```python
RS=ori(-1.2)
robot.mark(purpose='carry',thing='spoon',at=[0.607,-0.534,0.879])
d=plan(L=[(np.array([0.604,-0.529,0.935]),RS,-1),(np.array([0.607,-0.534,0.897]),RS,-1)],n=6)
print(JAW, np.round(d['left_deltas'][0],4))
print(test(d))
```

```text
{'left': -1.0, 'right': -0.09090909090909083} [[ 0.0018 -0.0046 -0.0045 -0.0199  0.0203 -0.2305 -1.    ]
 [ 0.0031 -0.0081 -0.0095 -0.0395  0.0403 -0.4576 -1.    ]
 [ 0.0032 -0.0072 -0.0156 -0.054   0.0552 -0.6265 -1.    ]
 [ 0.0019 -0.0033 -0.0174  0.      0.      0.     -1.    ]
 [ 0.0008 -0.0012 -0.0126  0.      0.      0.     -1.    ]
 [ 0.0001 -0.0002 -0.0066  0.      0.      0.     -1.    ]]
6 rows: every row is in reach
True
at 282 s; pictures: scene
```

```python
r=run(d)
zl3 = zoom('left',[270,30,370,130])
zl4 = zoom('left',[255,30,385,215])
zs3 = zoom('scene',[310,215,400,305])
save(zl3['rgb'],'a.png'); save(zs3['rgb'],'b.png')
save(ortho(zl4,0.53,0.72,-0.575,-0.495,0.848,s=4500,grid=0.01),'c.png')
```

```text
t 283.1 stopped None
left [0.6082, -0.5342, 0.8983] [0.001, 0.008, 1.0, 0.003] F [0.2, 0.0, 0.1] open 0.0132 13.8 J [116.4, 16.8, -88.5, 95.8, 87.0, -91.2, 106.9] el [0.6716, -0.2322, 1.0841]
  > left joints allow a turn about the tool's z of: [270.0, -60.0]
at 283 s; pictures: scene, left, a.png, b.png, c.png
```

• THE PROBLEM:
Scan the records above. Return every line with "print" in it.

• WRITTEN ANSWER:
print(JAW, np.round(d['left_deltas'][0],4))
print(test(d))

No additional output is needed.